Many stalls in the new market have been converted to operate as a bar as an alternative after the targeted vendors declined to occupy it citing poor structural design and workmanship.
The new multibillion-government highway market in Lukaya town council,
Kalungu district has been converted into a bar, three years after its
construction.
The market worth 3.75
billion shillings, was constructed with funds from the Ministry of Works and
Transport and Lake Victoria Environment Management Project-LAVEMP, to be
utilized by hundreds of roadside vendors operating in Lukaya town council,
along the Kampala-Masaka highway.
Many stalls in the new market have been converted
to operate as a bar as an alternative after the vendors declined to
occupy it citing poor structural design.
Last month, authorities in Lukaya town council handed over the
market to a local businessman Ismail Kafeero Madugu, to use the facility
for private businesses, from which he will pay rent to the local government.

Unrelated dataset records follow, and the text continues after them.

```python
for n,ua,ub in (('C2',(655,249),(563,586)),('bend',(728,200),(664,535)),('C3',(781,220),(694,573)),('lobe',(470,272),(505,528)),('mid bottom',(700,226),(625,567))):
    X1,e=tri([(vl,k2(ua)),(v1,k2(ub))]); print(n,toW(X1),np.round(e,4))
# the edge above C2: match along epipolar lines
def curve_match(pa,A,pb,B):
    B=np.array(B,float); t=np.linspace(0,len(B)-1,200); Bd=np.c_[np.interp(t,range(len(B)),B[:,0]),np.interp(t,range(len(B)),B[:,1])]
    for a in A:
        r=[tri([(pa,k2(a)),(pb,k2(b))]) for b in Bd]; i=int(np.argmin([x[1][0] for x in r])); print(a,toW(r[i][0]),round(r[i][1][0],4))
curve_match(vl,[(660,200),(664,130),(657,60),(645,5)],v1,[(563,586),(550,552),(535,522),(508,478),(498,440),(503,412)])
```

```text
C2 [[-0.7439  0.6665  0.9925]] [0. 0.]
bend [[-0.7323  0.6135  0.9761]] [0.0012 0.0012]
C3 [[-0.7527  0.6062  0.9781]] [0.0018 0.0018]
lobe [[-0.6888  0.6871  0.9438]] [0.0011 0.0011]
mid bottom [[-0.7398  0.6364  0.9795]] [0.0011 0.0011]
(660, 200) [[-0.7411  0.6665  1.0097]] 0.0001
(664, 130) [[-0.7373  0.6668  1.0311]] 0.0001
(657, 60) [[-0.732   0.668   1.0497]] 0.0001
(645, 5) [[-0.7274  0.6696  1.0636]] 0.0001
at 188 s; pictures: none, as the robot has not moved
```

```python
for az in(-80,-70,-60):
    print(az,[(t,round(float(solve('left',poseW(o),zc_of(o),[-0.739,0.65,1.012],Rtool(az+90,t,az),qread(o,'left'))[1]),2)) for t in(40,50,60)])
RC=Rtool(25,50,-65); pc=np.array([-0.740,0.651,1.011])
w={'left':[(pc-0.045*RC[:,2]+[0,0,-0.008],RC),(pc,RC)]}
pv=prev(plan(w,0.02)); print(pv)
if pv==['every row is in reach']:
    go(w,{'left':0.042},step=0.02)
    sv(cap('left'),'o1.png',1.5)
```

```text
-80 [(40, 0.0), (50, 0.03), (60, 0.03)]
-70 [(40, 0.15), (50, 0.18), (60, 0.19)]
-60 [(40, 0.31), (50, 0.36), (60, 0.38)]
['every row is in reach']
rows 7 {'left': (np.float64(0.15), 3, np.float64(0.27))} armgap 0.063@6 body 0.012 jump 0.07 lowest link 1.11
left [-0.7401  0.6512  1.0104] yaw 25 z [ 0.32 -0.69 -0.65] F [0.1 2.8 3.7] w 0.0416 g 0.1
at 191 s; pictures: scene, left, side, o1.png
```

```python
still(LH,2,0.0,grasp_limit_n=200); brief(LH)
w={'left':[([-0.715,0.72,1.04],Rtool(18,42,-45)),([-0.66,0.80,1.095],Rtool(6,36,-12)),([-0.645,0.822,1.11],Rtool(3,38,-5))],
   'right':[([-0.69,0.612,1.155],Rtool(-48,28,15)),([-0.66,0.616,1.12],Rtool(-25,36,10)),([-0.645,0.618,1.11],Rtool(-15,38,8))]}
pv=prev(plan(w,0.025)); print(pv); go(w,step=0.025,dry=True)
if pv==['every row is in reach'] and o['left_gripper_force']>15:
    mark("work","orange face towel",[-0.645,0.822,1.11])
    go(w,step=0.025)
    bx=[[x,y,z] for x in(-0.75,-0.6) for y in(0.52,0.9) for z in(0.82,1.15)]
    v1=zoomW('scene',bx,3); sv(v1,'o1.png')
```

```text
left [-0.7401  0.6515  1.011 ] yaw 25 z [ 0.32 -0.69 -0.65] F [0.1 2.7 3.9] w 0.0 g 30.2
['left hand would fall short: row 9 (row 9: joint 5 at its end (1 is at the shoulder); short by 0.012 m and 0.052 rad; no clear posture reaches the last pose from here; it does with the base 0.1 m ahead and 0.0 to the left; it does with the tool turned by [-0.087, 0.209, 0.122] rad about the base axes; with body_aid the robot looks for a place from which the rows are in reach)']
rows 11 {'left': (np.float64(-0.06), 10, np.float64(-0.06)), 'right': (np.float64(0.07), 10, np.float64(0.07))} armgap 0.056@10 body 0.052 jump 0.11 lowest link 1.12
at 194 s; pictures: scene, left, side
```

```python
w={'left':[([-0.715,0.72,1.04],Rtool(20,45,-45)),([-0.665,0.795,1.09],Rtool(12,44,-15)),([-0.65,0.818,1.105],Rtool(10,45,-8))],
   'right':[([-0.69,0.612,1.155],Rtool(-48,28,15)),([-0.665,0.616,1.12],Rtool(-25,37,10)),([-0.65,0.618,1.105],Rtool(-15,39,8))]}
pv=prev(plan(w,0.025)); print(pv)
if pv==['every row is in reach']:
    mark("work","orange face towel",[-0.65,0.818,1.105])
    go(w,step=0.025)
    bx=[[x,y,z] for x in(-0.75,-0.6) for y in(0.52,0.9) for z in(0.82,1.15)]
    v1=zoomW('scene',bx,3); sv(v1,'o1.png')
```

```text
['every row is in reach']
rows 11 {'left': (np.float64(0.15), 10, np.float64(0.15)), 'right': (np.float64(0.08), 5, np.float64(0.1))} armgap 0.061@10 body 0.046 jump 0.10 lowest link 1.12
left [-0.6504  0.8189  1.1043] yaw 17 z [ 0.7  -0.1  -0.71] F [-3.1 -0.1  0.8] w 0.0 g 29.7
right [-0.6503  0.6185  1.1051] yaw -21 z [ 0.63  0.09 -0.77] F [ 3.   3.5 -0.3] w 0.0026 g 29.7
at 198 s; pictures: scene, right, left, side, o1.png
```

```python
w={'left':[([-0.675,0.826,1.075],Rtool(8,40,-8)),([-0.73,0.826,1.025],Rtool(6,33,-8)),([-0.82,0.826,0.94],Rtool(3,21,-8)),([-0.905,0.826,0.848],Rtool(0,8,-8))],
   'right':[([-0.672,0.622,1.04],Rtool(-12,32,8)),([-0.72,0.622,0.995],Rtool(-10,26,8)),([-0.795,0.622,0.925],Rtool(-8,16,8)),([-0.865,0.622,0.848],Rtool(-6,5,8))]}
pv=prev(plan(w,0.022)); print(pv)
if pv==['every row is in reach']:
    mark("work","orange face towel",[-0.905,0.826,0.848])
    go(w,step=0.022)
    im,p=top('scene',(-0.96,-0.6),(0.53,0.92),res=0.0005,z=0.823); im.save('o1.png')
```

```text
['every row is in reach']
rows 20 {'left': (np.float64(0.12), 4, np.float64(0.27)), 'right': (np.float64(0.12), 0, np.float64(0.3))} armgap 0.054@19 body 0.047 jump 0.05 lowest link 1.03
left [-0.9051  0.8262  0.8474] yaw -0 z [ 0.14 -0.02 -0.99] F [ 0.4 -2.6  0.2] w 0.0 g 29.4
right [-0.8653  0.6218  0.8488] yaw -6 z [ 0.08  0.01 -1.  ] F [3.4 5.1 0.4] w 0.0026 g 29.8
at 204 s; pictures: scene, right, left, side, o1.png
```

Kafeero indicates that he has decided to turn part of the
market into a bar, as a viable investment that can attract customers to the facility
that had been left to waste.
According to him, the new market is poorly located almost at
the edge of Lukaya town council in the Lwera area, making it isolated from the main
business centre of the area, something that discourages the would-be customers
from going to it.
He argues that he found it reasonable to turn part of the market
into a bar and an entertainment centre for leisure activities, which he says can
easily attract more customers, something that will lead to boosting the
structure for other businesses.
//Cue in:
“era abali mu maaso…..
Cue out…….oba
gwa nyama.”//
Kafeero adds that he also plans to remodel and improve the
design of some of the stalls and put in place kiosks to attract more vendors to
them.
He anticipates that the many revellers
in the market will lure some roadside from the old private roadside market to occupy
the new facility, hence increasing the local revenue collection.
Charles Tamale, the
Lukaya Town Council Chairperson indicates as leaders, they convinced the private
businessman to take over management of the market, as a way of putting the facility
to use, rather than being left to waste.
He says that they will continuously guide the businessman to put
the facility to appropriate use, especially by allowing vendors of agricultural
produce to occupy some of the stalls in the market.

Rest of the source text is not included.